Zarzut usiłowania zabójstwa usłyszał 26-letni mężczyzna podejrzany o brutalny atak na młodą kobietę przy Centrum Handlowym w Markach koło Warszawy. Przedwczoraj napastnik ciężko ranił nożem 24-latkę w twarz i klatkę piersiową. Kobieta wciąż jest w szpitalu. Prokuratorzy zapowiadają wnioski o areszt i badania psychiatryczne napastnika.

Napastnik przyznał się do winy, ale nie potrafił wytłumaczyć, dlaczego zaatakował nieznaną mu 24-latkę. Twierdził, że nic nie pamięta z tego, co wydarzyło się na parkingu przy centrum handlowym.
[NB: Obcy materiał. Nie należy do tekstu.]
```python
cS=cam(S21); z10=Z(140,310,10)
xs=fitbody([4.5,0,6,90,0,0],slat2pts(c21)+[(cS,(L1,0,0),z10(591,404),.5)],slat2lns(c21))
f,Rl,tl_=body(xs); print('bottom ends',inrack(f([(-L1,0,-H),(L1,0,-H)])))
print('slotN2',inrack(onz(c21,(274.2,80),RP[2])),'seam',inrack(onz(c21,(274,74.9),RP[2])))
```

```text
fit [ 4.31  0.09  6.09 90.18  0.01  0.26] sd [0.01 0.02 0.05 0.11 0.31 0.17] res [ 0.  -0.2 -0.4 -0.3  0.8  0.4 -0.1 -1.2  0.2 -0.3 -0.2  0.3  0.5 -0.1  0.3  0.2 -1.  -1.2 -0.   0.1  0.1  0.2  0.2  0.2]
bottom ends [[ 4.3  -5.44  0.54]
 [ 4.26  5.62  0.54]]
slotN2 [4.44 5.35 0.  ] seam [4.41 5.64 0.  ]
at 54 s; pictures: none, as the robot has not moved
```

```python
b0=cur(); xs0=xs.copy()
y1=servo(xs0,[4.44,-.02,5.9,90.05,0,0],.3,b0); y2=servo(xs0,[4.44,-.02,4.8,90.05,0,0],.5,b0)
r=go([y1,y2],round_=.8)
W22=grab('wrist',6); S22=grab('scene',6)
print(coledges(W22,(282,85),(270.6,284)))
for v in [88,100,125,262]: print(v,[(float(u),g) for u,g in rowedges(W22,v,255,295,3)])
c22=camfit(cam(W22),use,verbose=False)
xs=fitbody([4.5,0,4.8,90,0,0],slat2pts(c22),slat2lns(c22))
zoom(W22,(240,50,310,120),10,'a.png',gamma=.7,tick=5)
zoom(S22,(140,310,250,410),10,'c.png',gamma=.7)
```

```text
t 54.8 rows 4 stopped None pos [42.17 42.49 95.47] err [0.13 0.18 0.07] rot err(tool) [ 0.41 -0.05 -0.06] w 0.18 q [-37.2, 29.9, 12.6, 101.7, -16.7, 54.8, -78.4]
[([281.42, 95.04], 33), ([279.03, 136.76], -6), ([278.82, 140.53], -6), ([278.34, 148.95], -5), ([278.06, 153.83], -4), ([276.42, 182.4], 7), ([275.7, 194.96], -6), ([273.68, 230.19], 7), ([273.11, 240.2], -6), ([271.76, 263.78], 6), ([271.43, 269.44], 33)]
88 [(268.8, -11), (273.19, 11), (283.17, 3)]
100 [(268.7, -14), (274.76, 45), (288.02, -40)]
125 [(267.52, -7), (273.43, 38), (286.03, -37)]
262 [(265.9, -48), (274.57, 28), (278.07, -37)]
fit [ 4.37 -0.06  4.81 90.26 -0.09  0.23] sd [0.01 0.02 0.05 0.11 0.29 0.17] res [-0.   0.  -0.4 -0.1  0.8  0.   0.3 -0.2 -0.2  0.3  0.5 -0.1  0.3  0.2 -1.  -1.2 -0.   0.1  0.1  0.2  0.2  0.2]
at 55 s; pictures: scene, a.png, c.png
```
Jak usłyszał nasz dziennikarz, w wyjaśnieniach 26-latka pojawiał się też wątek jego problemów z partnerką.

Do ataku doszło w środę po południu. Do kobiety siedzącej w samochodzie podszedł nieznany jej mężczyzna i zaatakował ją nożem. Ranną kobietę zauważył przechodzień - pobiegł po pomoc i zawiadomił pogotowie oraz policję.

Przesłuchano świadków, przeanalizowano monitoring i na tej podstawie wczoraj zatrzymano 26-latka. Mężczyźnie grozi dożywocie.